第2話 tamori

眼下に広がる街の建物や道は石造りでそれでいて怪しげな雰囲気の植物と溶け合う様に調和している。



道行く人々は魔族か獣人、ゴーレムなどで構成されており感情もない様子でゆっくり歩いている。


そしてその頭上には青い文字でそれぞれの名前が表示されている。


この青い文字の名前のキャラクター達はNPCであり、人の操作するキャラクターではない。


時折、スピーディに走って過ぎ去っていく白い文字の名前のついているものが人の操作するキャラクターだ。

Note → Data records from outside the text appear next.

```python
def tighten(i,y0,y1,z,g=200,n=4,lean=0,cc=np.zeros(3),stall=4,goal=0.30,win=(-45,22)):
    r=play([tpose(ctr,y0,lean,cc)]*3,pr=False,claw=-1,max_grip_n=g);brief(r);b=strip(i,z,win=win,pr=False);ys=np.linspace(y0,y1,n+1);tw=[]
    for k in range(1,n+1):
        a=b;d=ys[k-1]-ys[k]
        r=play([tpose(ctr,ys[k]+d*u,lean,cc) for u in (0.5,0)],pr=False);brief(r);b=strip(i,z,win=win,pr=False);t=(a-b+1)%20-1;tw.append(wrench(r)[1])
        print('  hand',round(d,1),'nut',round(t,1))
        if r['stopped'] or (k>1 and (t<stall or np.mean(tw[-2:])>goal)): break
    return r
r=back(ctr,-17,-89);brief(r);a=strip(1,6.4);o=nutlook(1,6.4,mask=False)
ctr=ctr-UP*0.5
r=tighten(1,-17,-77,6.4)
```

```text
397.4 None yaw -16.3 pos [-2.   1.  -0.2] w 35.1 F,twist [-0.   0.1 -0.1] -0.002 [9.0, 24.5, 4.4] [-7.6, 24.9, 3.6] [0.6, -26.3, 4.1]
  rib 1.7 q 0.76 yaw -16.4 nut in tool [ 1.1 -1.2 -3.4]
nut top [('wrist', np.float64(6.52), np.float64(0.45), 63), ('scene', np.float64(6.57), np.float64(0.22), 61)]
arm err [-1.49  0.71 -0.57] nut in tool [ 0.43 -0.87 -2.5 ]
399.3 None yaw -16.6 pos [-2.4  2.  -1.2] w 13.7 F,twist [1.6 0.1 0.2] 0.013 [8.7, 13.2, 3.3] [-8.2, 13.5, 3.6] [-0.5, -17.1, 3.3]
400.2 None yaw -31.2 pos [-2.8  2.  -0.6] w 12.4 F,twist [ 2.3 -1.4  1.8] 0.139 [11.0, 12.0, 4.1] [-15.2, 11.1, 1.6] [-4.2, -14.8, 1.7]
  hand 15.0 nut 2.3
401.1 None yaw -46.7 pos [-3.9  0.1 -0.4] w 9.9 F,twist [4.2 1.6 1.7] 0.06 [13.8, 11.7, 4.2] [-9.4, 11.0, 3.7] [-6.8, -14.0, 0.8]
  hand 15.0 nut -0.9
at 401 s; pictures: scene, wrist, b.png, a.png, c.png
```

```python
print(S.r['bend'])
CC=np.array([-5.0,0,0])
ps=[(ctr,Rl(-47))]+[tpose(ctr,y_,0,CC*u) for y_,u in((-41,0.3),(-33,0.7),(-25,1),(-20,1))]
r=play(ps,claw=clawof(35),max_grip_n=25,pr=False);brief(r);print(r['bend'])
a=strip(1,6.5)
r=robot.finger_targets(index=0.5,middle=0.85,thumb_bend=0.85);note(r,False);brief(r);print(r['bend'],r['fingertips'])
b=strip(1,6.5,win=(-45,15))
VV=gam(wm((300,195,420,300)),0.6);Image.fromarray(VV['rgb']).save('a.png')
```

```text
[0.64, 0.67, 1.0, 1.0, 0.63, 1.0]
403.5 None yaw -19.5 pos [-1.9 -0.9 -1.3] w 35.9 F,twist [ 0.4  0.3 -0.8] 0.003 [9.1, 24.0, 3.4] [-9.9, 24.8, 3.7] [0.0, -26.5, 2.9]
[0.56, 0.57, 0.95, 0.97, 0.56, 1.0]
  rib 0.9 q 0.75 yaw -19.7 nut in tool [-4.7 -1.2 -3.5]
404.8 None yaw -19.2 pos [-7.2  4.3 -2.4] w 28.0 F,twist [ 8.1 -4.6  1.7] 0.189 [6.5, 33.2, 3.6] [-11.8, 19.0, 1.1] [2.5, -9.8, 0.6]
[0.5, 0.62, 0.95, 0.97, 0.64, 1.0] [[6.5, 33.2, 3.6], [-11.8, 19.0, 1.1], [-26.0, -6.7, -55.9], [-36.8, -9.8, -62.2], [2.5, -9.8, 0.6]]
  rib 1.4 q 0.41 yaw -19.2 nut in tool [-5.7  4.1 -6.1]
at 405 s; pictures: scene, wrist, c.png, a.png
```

昔はそんなキャラ達が大勢走り回っていたが今はまばらにポツポツいる程度だ。



当然ショウの操る険しい表情の赤い目のキャラクターの頭上にもtamoriという白い文字が表示されている。



ショウ「人すくな。。」



ショウ「。。。よくこのデミューズ北部の北門で待ち合わせしたなぁ。。」



ショウはかつての仲間たちと楽しそうに走り回っていた頃を思い出していた。



寂しさからか自然と独り言も溢れる。



ショウ「uruさん、actorさん、lespさん、、、ギルドリンクはいつも一杯で賑わっていたなぁ。。」






40人ほどいたギルドリンクの仲間達の記憶が一層寂しさを誘った。



ショウ「街の外も見てみるか」



そうつぶやくとショウ(tamor)はデミューズ北部北門へ向かった。



デミューズというのはこのゲームの中の国のひとつで冒険者tamoriの故郷という設定だ。



他にも以下のような国がゲーム内に存在する。



ヒュムリア 人間とエルフとドワーフの国



ウィザーズ 精霊と魔法使いとケットシーの国




ここ、デミューズでは北部、中央部、魔工房、南部がありこの北部の北門から遠出するのが色々と便が良かった。




石畳と10メートルはあろうかという高い石壁で囲まれた長方形の空間に重厚な扉が三つ開け放たれている。



扉にはそれぞれ門番のNPCが2人左右に配置されている。



ここでは、名前に同じ色の下線が入った幾人かのプレイヤーが待ち合わせをしているのか立ち話をしていたり寝転んだり合成スキルを磨いたりと時間を潰していた。



その光景を見て、またなんとも言えない哀愁の念が込み上げてくる。



ショウ(tamori)はそんなプレイヤー達を横目にその身長の3倍はあろうかという門から表に出た。



街の外は怪しい雰囲気を持つ植物がまばらに生えた草原で林もいくつか見える。



遠くには大きな崖を望みそこにある滝から一本の川が流れていた。



聞き覚えのあるBGMにそこかしこにいるレベルの低い小さな角の生えたウサギの様なモンスター。



何もかもがあの頃のまんまであった。



ショウ「ちょっと散歩でもしてログアウトするか。。」



そう言うとどこからともなく笛を取り出しピイイー!とならした。



すると、これとどこからともなく現れた2メートルほどの小さな移動用のラプタルと言うドラゴンに跨またがり走り出した。



軽快なBGMに変わったがショウの心には何かポッカリ穴があいた様だった。



しばらく散策した後、することもなく



ショウ「やっぱこんなもんだよな。。」



とドラゴンから降りて「テレポト!」と言うと魔法詠唱のポーズを取り、足元に現れた魔法陣から光に照らされながらてゴォォ!という音と共に出現した黒い転送魔法の玉に吸い込まれて行った。



一旦目の前が暗くなり、気付けばまたエッグハウスへと戻っていた。



タマリン「オポオポー!ご主人様お帰りオポー!」そしてまたクルクル回る。。



ショウ「タマリン、メニュー」



ショウがそう言うとコンソール画面が開いた。



ショウ「あれ?」



コンソールの中にあるはずの『ログアウト』が『現実世界に出る』に変わっている。



ショウ「これ、ログアウト。。だよな。。?」



恐る恐る『現実世界に出る』を選択しショウはログアウトを試みた。



するといつもの様にキャラクター選択画面へ戻り普通にログアウト出来た。



はずだった。



そしてショウの人生はそこから夢にも思わない方向に進み始めた。